Riso garantido ou seu dinheiro de volta
"Eu trabalhava numa agência de publicidade no Rio. Resolvi fazer um espetáculo no Teatro Senac em Copacabana, em 1978. Foi um sucesso e larguei meu emprego."

Sérgio Rabello

O slogan do ex-publicitário Sérgio Rabello, já demonstra seu talento para fazer graça sem recorrer ao submundo das piadas grosseiras, cujo riso é extraído a fórceps.

Seu show "Quem é vivo sempre desaparece", que passou três anos em cartaz no Maksoud Plaza em São Paulo, está iniciando tournée nacional. A primeira escala é o Rio de Janeiro, onde tudo começou.

" Eu trabalhava numa agência de publicidade no Rio. Resolvi fazer um espetáculo no Teatro Senac em Copacabana, em 1978. Foi um sucesso e larguei meu emprego."

Rabello reconhece que é um solitário do humor, pois faz os espetáculos sozinho e escreve seu próprio texto. "Sinto falta da convivência no camarim".

Apesar de contar piadas, o forte do seu show é o próprio texto e sua criatividade que tornam os espetáculos únicos, sem precisar apelar. "É o meu diferencial".

Apesar da boa vontade da mídia, Sérgio Rabello evitou fazer televisão. "Talvez por ter sido publicitário sei que a televisão pode desgastar . Prefiro o teatro e fazer meus shows para empresas." Neste aspecto Rabello é um campeão de audiências. Casa sempre cheia e agenda também. Suas apresentações são muito requisitadas e sempre apreciadas.

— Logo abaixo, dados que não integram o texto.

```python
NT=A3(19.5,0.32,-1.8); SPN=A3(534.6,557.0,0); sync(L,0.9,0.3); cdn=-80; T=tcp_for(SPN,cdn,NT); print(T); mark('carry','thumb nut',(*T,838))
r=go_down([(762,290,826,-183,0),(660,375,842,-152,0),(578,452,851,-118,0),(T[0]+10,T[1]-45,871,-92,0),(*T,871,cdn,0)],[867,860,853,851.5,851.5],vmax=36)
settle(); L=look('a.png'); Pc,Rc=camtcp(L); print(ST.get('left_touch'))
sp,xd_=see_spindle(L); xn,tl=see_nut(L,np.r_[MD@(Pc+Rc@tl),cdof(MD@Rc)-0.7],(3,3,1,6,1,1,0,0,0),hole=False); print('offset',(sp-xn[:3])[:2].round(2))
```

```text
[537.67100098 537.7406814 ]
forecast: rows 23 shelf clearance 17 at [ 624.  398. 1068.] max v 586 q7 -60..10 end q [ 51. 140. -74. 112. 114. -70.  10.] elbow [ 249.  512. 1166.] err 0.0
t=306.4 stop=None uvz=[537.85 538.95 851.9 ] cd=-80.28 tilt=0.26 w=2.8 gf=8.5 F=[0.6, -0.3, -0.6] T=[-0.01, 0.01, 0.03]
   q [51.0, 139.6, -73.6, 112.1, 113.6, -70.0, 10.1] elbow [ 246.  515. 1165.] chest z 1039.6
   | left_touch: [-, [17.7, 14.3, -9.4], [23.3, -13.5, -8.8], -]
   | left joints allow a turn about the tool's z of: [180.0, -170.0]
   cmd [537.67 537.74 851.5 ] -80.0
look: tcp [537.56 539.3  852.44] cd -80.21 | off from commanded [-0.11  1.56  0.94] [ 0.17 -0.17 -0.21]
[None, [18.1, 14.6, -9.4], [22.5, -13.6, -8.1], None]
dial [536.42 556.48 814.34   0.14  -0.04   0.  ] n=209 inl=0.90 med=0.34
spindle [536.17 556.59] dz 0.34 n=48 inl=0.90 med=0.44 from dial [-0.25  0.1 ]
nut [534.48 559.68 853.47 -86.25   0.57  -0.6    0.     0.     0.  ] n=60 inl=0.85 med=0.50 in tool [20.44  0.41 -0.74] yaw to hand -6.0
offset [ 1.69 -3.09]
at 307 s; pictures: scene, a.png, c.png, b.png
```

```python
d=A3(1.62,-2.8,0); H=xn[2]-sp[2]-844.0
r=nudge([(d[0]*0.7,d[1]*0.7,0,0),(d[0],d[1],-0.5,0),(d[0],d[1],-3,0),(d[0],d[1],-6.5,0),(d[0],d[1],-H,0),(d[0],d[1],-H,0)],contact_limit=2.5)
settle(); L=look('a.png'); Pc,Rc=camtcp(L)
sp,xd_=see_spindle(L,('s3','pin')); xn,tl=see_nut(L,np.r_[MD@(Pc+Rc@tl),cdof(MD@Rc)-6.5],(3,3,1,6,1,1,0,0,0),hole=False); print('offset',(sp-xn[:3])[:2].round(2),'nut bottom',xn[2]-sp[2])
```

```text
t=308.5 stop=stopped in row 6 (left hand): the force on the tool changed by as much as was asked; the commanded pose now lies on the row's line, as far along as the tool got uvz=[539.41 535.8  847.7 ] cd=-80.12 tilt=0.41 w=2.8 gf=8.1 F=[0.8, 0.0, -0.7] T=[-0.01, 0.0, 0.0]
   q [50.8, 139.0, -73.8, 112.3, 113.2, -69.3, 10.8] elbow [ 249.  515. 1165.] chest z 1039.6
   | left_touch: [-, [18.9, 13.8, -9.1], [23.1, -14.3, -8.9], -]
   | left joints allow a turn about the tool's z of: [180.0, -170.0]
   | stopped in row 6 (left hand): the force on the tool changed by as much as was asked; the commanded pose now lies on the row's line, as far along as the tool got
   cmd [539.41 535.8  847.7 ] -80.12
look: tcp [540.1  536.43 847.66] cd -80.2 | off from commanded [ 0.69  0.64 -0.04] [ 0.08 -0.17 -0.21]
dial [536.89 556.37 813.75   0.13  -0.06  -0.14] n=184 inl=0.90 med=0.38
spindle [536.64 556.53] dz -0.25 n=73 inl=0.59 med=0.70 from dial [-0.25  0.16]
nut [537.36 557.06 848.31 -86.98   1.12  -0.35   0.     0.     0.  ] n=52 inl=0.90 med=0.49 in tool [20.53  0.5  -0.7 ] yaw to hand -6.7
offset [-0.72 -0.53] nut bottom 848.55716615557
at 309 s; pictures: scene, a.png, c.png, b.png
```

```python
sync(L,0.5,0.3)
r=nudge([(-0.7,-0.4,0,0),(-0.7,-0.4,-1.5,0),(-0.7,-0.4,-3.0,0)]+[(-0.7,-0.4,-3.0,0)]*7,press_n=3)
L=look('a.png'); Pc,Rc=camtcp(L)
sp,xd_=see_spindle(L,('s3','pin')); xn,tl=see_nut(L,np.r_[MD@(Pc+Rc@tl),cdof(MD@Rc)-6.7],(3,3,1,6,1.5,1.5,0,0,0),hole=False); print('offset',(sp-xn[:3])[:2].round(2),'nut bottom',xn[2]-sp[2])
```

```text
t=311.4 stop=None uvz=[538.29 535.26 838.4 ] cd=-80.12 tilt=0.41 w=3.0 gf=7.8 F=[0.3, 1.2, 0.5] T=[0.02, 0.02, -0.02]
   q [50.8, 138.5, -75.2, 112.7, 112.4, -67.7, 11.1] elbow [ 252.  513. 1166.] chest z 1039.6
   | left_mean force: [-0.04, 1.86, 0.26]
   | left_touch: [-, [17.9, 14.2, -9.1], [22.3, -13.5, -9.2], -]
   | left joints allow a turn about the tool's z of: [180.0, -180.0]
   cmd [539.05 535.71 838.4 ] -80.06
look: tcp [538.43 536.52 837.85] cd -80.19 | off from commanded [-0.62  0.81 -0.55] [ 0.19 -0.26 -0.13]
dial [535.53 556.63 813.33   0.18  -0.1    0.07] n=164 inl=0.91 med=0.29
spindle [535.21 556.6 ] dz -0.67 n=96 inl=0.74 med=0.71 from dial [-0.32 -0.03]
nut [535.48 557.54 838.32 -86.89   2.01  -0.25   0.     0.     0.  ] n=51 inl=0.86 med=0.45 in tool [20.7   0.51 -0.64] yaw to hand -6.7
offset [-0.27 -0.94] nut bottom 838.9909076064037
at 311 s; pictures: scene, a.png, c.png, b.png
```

Usuário regular de estradas, pois faz muitos shows no interior, Rabello acha os pedágios uma piada de mau gosto. "Viajei este ano de São Francisco até Seatle, por 1.700 km e só paguei 1 pedágio de US$ 2,00 ." Mas reconhece que as rodovias melhoraram com a privatização.
Quando viaja a trabalho tem motorista, mas no lazer prefere dirigir. " Adoro viajar e sou um bom motorista, quando não estou distraído."

Pai de um casal de filhos, um físico , que vive em Houston e já participou de duas equipes de universidades vencedoras do Nobel, e uma jovem que está aprimorando o inglês no Canadá, Rabello garante ser bem humorado no dia a dia.
Perguntado se rir é o melhor remédio, disse ser suspeito para falar, mas admite: " Eu invejo meu público", brinca Rabello.
Embora já conheça quase todas as piadas que os fãs contam, procura rir educadamente. "Engraçado é quando tem gente que pensa que eu não conheço e ainda diz assim: Coloca no show. Diz que é tua."